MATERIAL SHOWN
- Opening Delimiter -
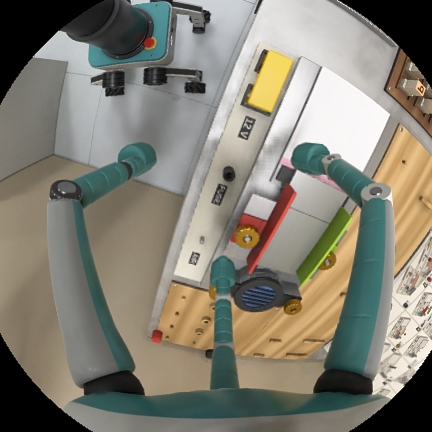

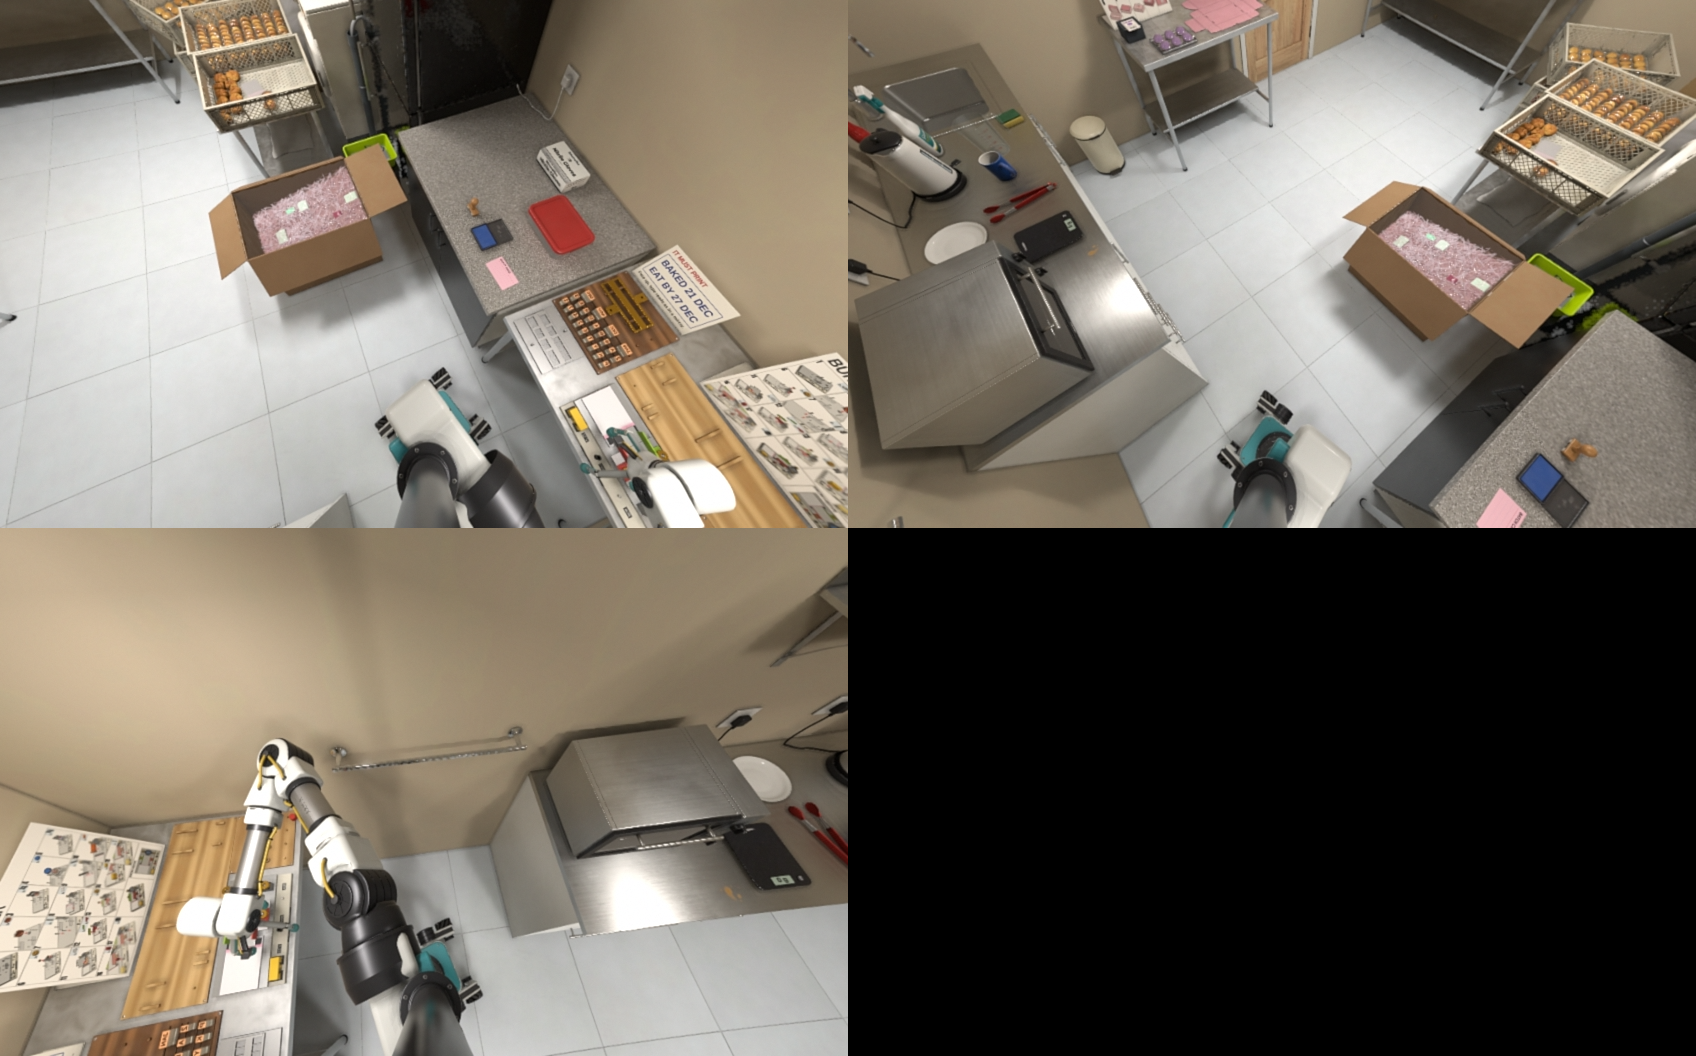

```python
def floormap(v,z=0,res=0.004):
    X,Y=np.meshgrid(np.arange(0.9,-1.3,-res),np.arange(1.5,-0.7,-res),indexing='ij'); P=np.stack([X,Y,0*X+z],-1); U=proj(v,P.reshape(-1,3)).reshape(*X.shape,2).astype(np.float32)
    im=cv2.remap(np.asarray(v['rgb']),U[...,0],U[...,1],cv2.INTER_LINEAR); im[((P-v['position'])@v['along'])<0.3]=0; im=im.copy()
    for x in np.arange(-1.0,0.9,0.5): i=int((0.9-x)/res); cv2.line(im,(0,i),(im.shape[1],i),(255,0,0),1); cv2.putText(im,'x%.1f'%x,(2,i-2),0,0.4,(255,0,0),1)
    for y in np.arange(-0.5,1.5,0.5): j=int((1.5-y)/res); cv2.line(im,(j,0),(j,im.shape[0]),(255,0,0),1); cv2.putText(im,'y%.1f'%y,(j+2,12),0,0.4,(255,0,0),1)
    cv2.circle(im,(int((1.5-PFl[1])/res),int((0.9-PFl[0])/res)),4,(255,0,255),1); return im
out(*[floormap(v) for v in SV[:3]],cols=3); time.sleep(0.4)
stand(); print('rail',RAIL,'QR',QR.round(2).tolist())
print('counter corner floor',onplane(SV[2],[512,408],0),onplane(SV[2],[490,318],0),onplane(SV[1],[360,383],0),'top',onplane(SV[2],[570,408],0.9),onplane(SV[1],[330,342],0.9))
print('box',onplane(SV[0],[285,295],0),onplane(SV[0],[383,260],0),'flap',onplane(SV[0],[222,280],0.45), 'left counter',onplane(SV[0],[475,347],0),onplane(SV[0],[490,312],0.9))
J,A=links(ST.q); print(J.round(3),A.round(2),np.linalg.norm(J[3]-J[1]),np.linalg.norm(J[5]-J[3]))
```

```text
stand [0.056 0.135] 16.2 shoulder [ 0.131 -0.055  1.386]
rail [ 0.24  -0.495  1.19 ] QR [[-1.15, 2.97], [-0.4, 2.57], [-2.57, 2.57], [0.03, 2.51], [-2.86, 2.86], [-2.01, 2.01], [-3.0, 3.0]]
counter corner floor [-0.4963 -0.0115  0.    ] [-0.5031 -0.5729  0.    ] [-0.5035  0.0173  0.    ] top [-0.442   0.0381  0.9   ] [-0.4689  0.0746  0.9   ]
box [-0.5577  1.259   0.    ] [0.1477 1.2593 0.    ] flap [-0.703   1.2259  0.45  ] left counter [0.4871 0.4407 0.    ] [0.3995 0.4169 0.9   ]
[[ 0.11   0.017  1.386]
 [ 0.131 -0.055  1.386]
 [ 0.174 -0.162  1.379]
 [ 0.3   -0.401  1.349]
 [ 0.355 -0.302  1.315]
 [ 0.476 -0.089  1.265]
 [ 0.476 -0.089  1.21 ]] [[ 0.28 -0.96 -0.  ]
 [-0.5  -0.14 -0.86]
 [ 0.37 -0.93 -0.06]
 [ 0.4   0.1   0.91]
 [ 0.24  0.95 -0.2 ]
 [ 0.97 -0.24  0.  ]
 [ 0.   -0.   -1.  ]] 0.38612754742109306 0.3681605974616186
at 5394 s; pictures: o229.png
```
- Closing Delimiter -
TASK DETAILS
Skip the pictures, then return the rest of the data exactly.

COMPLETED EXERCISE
```python
def floormap(v,z=0,res=0.004):
    X,Y=np.meshgrid(np.arange(0.9,-1.3,-res),np.arange(1.5,-0.7,-res),indexing='ij'); P=np.stack([X,Y,0*X+z],-1); U=proj(v,P.reshape(-1,3)).reshape(*X.shape,2).astype(np.float32)
    im=cv2.remap(np.asarray(v['rgb']),U[...,0],U[...,1],cv2.INTER_LINEAR); im[((P-v['position'])@v['along'])<0.3]=0; im=im.copy()
    for x in np.arange(-1.0,0.9,0.5): i=int((0.9-x)/res); cv2.line(im,(0,i),(im.shape[1],i),(255,0,0),1); cv2.putText(im,'x%.1f'%x,(2,i-2),0,0.4,(255,0,0),1)
    for y in np.arange(-0.5,1.5,0.5): j=int((1.5-y)/res); cv2.line(im,(j,0),(j,im.shape[0]),(255,0,0),1); cv2.putText(im,'y%.1f'%y,(j+2,12),0,0.4,(255,0,0),1)
    cv2.circle(im,(int((1.5-PFl[1])/res),int((0.9-PFl[0])/res)),4,(255,0,255),1); return im
out(*[floormap(v) for v in SV[:3]],cols=3); time.sleep(0.4)
stand(); print('rail',RAIL,'QR',QR.round(2).tolist())
print('counter corner floor',onplane(SV[2],[512,408],0),onplane(SV[2],[490,318],0),onplane(SV[1],[360,383],0),'top',onplane(SV[2],[570,408],0.9),onplane(SV[1],[330,342],0.9))
print('box',onplane(SV[0],[285,295],0),onplane(SV[0],[383,260],0),'flap',onplane(SV[0],[222,280],0.45), 'left counter',onplane(SV[0],[475,347],0),onplane(SV[0],[490,312],0.9))
J,A=links(ST.q); print(J.round(3),A.round(2),np.linalg.norm(J[3]-J[1]),np.linalg.norm(J[5]-J[3]))
```

```text
stand [0.056 0.135] 16.2 shoulder [ 0.131 -0.055  1.386]
rail [ 0.24  -0.495  1.19 ] QR [[-1.15, 2.97], [-0.4, 2.57], [-2.57, 2.57], [0.03, 2.51], [-2.86, 2.86], [-2.01, 2.01], [-3.0, 3.0]]
counter corner floor [-0.4963 -0.0115  0.    ] [-0.5031 -0.5729  0.    ] [-0.5035  0.0173  0.    ] top [-0.442   0.0381  0.9   ] [-0.4689  0.0746  0.9   ]
box [-0.5577  1.259   0.    ] [0.1477 1.2593 0.    ] flap [-0.703   1.2259  0.45  ] left counter [0.4871 0.4407 0.    ] [0.3995 0.4169 0.9   ]
[[ 0.11   0.017  1.386]
 [ 0.131 -0.055  1.386]
 [ 0.174 -0.162  1.379]
 [ 0.3   -0.401  1.349]
 [ 0.355 -0.302  1.315]
 [ 0.476 -0.089  1.265]
 [ 0.476 -0.089  1.21 ]] [[ 0.28 -0.96 -0.  ]
 [-0.5  -0.14 -0.86]
 [ 0.37 -0.93 -0.06]
 [ 0.4   0.1   0.91]
 [ 0.24  0.95 -0.2 ]
 [ 0.97 -0.24  0.  ]
 [ 0.   -0.   -1.  ]] 0.38612754742109306 0.3681605974616186
at 5394 s; pictures: o229.png
```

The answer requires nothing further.